One main reason is the absence of a holistic approach, especially since 2008, in confronting these terrorist organisations and smashing their infrastructure.
The first and foremost task remains creating a political and ideological narrative that squeezes space for the extremist mindset on which terrorists thrive, breed and multiply. Unfortunately this is one important front where the country is found lacking the most. The onus of producing such a counter-narrative -- which celebrates and advances moderation, modernity, tolerance, writ of the state, pluralism of our society and the constitution -- lies collectively on the mainstream political parties and the civilian leadership.
They have to show the vision and take initiative in the battle of ideas and create space in which the armed forces can do their job. They need not reinvent the wheel. The ethos of Pakistani society, our freedom struggle and the values and dreams of the country’s founding fathers provide its basis. Our leadership only has to articulate, restate and reassert this vision in clear-cut terms and align it with the modern-day challenges and realities.
This vision of a modern, strong and forward-looking Pakistan has no space for religious bigotry, intolerance and sectarian hatred in line with the golden humanitarian tenets of Islam. It rejects any discrimination on the basis of sex, sect and religious or ethnic identity. It calls for universal education. It guarantees to protect the life, honour, liberty and property to each and every citizen of Pakistan.It envisions pro-people governance and the rule of law.
Blowing up of schools, hunting down polio vaccinators, killing civilians, bombing markets and places of worship and targeting the armed forces and sensitive defence installations have no justification in the religious or any other ideological narrative.

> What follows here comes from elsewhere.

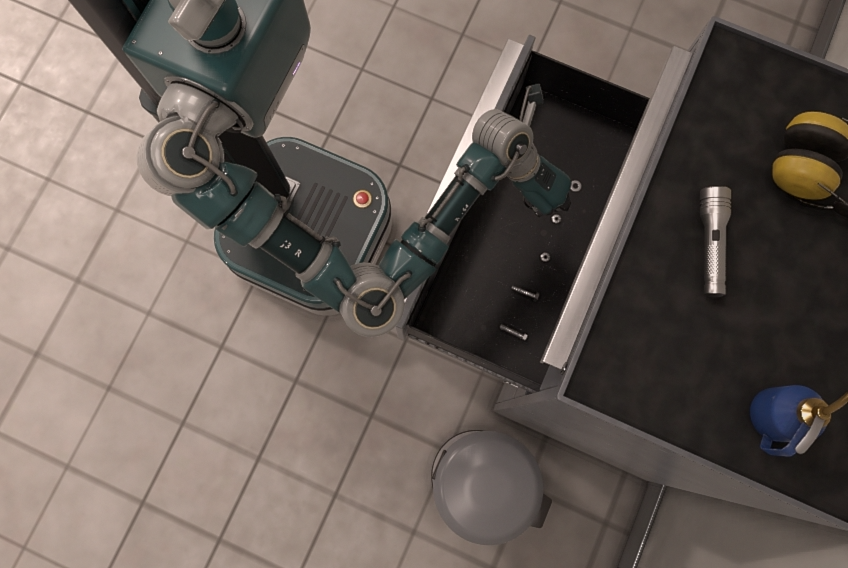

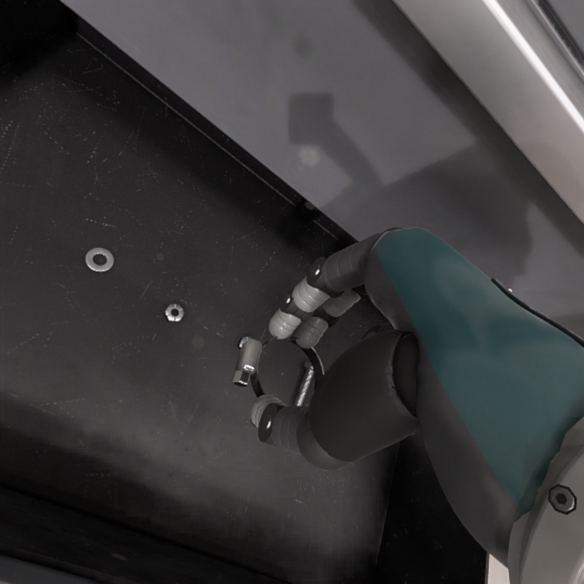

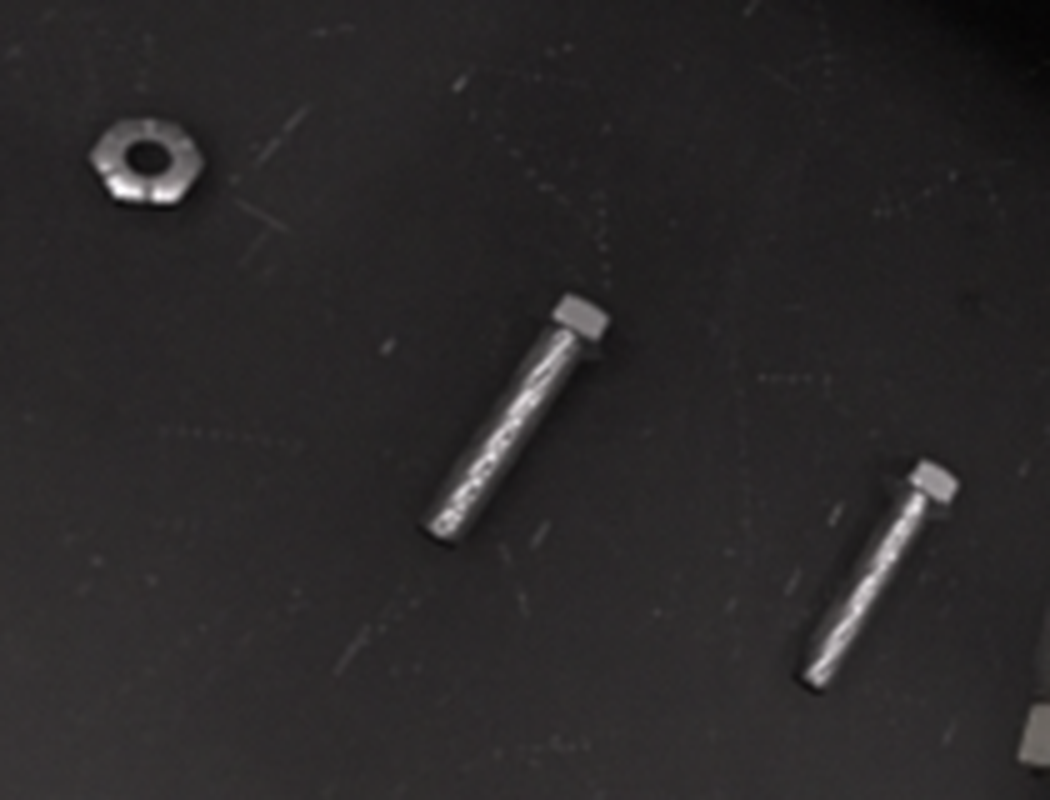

The policy of appeasing terrorists and violent non-state actors has not worked in the past. It is not going to lead us anywhere now. It is time to be a little self-critical. It is time to explore where we have been lacking so far in countering the twin ghost of terrorism and religious extremism. It is time to come on the front-foot and concentrate on winning the battle of ideas first in which the civilian leadership, the civil society and the media all have to play their role and assist the armed forces so that they combat the extremists effectively and decisively.
Tied to this battle of ideas are the tasks of reforming the education system, including seminaries, promoting literacy and working for the social and economic uplift of the poor.
The administrative measures such as drying up the funding resources of terrorist groups and rehabilitation programmes for their militants also need to go hand-in-hand in a more comprehensive manner and of course at a larger scale. Effective prosecution of the accused and lifting of the moratorium on death penalty, which is
only benefiting convicts involved in heinous crimes and acts of terror, also remain an important aspect in fighting terrorism and extremist mindset.
These are some of the vital measures which the leadership needs to support and initiate. The operational aspect of containing and fighting militants is the job of the security forces in which the Pakistan Army remains the vanguard. The security institutions know their job. It is the civilian leaders who need to create conducive atmosphere in which our soldiers can perform their national duty in an effective manner. And the first step to eliminate this internal threat starts with the presence of political will. The will to transform Pakistan according to the dream envisioned by Pakistan’s founding fathers. The gauntlet is there. Someone has to accept this challenge.